Reading time: ~15 minutes
Audience: Homelab beginners who have installed Linux or Proxmox
Prerequisites: A Linux VM or LXC with root/sudo access
What Is Docker Compose?
Overview
Docker Compose is a tool that lets you define and run multi-container applications using a single YAML file (docker-compose.yml). Instead of running long docker run commands with dozens of flags, you declare your entire stack — services, networks, volumes, and environment variables — in one readable file.

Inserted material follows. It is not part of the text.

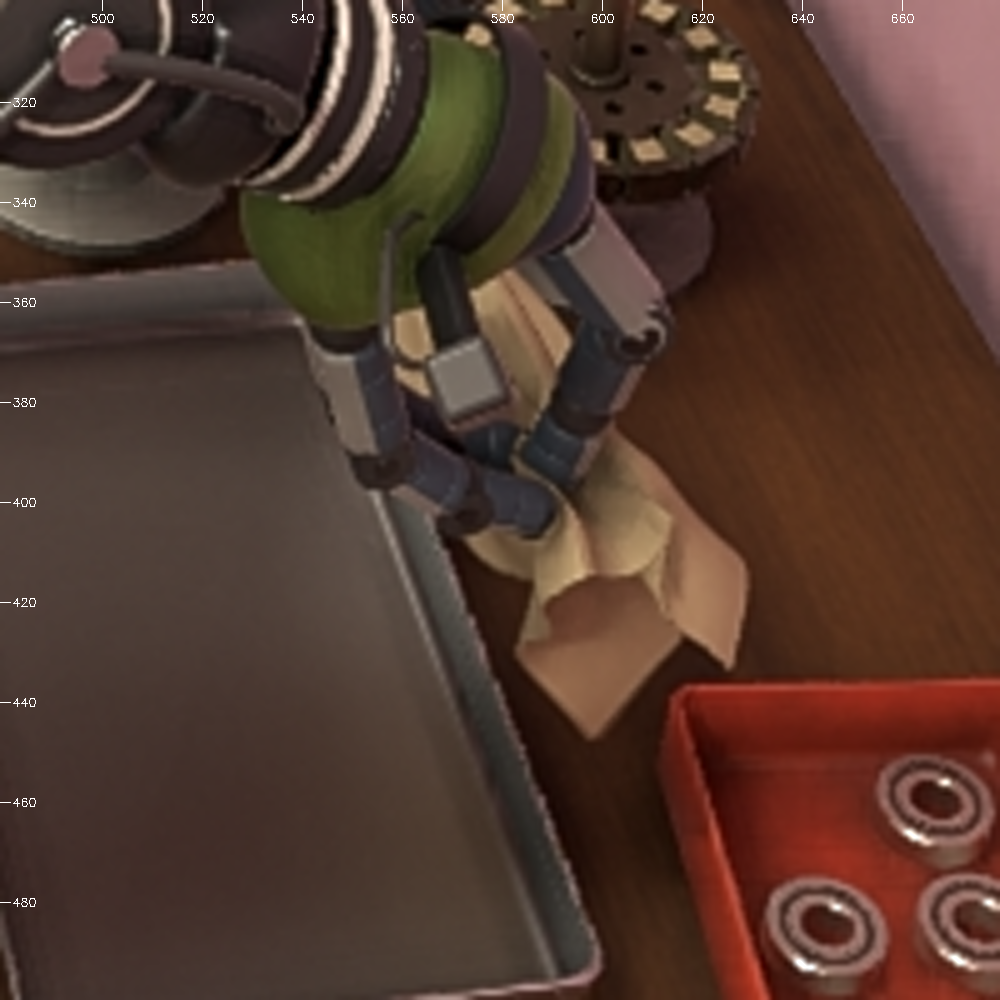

For homelab users, Compose is the standard way to deploy self-hosted apps like Nextcloud, Immich, Jellyfin, Pi-hole, and Portainer. A typical homelab runs 10–30 containers orchestrated through Compose files.
Key Benefits
| Benefit | Explanation |
|---|---|
| Declarative | Define once, deploy repeatedly across machines |
| Version controlled | Your docker-compose.yml is infrastructure-as-code |
| Isolated networks | Services talk to each other without exposing ports to the host |
| Persistent volumes | Data survives container deletion and updates |
| One-command updates | docker compose pull && docker compose up -d |
Prerequisites
Hardware Requirements
| Setup | RAM | Storage | Notes |
|---|---|---|---|
| Minimal (5–10 containers) | 2 GB | 20 GB SSD | Intel N100, Raspberry Pi 5, or old laptop |
| Comfortable (15–30 containers) | 4–8 GB | 64 GB SSD | Recommended for most homelabs |
| Heavy (30+ with databases) | 16 GB+ | 256 GB NVMe | Include swap or ZFS compression |
Software Requirements
- Docker Engine 24.0+ and Docker Compose plugin v2.20+
- A Linux distribution: Ubuntu 22.04/24.04 LTS, Debian 12, or Proxmox LXC (privileged or with nesting enabled)
Knowledge Prerequisites
- Basic Linux command line (SSH,
cd,ls,nanoorvim) - Understanding of YAML indentation (spaces, not tabs)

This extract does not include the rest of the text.